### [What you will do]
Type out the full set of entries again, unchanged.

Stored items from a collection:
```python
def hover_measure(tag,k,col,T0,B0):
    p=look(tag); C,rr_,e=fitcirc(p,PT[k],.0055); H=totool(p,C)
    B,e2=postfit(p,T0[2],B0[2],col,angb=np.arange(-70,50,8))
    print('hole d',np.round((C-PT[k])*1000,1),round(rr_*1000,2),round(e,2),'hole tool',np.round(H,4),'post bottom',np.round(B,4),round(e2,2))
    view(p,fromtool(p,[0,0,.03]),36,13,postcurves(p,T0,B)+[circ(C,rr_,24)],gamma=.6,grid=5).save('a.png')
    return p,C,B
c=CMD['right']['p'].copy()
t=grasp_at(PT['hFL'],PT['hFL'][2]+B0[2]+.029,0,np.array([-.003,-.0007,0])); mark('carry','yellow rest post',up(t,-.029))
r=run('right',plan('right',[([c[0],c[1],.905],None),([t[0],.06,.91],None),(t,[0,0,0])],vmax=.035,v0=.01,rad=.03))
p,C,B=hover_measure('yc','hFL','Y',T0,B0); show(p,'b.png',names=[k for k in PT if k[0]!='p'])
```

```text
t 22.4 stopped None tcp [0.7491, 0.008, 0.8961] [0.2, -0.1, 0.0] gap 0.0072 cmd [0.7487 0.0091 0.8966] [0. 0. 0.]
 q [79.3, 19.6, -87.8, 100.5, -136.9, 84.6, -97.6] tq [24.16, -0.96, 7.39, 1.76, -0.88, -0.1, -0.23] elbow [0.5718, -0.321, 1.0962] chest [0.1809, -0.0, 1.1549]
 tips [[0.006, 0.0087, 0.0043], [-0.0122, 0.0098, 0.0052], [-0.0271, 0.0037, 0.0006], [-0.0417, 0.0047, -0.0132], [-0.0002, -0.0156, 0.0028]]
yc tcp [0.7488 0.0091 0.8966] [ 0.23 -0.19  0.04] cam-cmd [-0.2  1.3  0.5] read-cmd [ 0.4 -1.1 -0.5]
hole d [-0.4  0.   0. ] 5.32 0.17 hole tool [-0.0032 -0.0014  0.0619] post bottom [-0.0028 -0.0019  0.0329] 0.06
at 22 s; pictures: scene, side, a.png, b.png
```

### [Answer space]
```python
def hover_measure(tag,k,col,T0,B0):
    p=look(tag); C,rr_,e=fitcirc(p,PT[k],.0055); H=totool(p,C)
    B,e2=postfit(p,T0[2],B0[2],col,angb=np.arange(-70,50,8))
    print('hole d',np.round((C-PT[k])*1000,1),round(rr_*1000,2),round(e,2),'hole tool',np.round(H,4),'post bottom',np.round(B,4),round(e2,2))
    view(p,fromtool(p,[0,0,.03]),36,13,postcurves(p,T0,B)+[circ(C,rr_,24)],gamma=.6,grid=5).save('a.png')
    return p,C,B
c=CMD['right']['p'].copy()
t=grasp_at(PT['hFL'],PT['hFL'][2]+B0[2]+.029,0,np.array([-.003,-.0007,0])); mark('carry','yellow rest post',up(t,-.029))
r=run('right',plan('right',[([c[0],c[1],.905],None),([t[0],.06,.91],None),(t,[0,0,0])],vmax=.035,v0=.01,rad=.03))
p,C,B=hover_measure('yc','hFL','Y',T0,B0); show(p,'b.png',names=[k for k in PT if k[0]!='p'])
```

```text
t 22.4 stopped None tcp [0.7491, 0.008, 0.8961] [0.2, -0.1, 0.0] gap 0.0072 cmd [0.7487 0.0091 0.8966] [0. 0. 0.]
 q [79.3, 19.6, -87.8, 100.5, -136.9, 84.6, -97.6] tq [24.16, -0.96, 7.39, 1.76, -0.88, -0.1, -0.23] elbow [0.5718, -0.321, 1.0962] chest [0.1809, -0.0, 1.1549]
 tips [[0.006, 0.0087, 0.0043], [-0.0122, 0.0098, 0.0052], [-0.0271, 0.0037, 0.0006], [-0.0417, 0.0047, -0.0132], [-0.0002, -0.0156, 0.0028]]
yc tcp [0.7488 0.0091 0.8966] [ 0.23 -0.19  0.04] cam-cmd [-0.2  1.3  0.5] read-cmd [ 0.4 -1.1 -0.5]
hole d [-0.4  0.   0. ] 5.32 0.17 hole tool [-0.0032 -0.0014  0.0619] post bottom [-0.0028 -0.0019  0.0329] 0.06
at 22 s; pictures: scene, side, a.png, b.png
```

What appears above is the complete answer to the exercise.